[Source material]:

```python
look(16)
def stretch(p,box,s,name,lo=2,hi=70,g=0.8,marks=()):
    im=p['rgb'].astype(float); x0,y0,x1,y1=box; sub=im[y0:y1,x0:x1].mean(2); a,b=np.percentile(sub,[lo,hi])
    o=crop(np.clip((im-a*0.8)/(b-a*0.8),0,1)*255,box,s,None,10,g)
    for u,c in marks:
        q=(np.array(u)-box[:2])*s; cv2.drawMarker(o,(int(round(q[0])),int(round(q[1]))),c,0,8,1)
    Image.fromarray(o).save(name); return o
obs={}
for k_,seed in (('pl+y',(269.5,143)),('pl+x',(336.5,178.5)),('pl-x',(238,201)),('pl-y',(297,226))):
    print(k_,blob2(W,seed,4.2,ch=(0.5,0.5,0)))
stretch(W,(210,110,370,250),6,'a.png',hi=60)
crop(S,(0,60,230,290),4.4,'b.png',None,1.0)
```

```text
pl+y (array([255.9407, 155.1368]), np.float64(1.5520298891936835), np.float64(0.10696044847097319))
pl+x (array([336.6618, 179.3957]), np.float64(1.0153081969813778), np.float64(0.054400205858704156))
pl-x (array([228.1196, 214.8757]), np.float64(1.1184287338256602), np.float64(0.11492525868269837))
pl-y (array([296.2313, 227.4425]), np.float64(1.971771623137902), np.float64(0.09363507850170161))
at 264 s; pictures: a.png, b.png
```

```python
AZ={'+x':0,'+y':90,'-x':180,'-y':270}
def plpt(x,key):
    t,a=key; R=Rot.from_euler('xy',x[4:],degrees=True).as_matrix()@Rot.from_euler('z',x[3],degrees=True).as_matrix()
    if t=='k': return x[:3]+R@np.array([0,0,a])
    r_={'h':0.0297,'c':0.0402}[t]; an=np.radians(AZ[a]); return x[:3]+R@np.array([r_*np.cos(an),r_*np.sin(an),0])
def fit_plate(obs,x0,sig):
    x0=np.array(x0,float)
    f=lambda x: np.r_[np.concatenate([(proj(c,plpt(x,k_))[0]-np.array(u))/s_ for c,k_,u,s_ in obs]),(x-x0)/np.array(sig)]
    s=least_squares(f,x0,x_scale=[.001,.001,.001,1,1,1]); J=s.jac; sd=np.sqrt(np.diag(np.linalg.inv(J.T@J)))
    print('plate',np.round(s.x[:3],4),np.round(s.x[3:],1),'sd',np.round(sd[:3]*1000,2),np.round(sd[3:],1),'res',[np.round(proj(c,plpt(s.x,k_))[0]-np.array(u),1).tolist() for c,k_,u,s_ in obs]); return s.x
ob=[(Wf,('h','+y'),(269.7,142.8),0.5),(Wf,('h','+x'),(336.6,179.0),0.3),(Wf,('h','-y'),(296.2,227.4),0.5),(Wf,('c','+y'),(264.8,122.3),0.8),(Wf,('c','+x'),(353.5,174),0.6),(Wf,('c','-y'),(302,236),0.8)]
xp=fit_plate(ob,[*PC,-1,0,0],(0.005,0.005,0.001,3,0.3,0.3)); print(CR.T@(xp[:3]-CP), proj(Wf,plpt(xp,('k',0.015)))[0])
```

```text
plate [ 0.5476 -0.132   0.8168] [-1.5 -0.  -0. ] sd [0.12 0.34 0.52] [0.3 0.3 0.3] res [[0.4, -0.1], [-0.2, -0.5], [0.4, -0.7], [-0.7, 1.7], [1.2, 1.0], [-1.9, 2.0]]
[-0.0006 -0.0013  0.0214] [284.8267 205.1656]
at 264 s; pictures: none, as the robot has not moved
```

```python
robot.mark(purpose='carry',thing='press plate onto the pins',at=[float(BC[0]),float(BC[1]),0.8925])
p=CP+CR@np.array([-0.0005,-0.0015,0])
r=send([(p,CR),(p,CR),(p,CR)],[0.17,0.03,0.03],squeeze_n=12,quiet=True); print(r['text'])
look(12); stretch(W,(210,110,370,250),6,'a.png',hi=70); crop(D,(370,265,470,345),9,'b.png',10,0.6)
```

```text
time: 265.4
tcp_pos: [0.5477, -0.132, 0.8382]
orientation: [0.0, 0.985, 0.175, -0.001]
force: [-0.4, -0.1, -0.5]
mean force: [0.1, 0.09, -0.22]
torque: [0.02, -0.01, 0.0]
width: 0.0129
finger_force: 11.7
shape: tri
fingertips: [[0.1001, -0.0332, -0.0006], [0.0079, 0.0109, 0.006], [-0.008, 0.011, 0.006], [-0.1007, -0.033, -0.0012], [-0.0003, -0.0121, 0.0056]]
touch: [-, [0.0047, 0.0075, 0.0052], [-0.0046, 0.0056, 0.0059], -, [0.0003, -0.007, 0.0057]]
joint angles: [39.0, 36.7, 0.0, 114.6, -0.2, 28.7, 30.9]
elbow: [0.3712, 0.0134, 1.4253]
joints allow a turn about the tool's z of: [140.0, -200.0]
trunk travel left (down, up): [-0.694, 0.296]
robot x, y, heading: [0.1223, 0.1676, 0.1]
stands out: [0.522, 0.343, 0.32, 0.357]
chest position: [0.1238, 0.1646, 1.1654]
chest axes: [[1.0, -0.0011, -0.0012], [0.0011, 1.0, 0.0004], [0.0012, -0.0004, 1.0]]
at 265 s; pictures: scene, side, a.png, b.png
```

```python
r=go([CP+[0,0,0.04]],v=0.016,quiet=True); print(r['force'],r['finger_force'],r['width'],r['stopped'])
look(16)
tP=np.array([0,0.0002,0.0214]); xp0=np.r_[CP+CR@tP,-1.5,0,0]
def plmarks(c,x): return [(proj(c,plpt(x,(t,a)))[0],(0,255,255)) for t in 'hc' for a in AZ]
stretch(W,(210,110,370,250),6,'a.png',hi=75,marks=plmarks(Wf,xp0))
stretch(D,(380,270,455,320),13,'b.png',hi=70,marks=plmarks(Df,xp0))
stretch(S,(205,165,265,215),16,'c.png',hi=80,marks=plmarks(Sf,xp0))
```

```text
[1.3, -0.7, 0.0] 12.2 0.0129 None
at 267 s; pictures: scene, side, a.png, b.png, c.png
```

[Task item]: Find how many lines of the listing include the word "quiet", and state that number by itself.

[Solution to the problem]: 2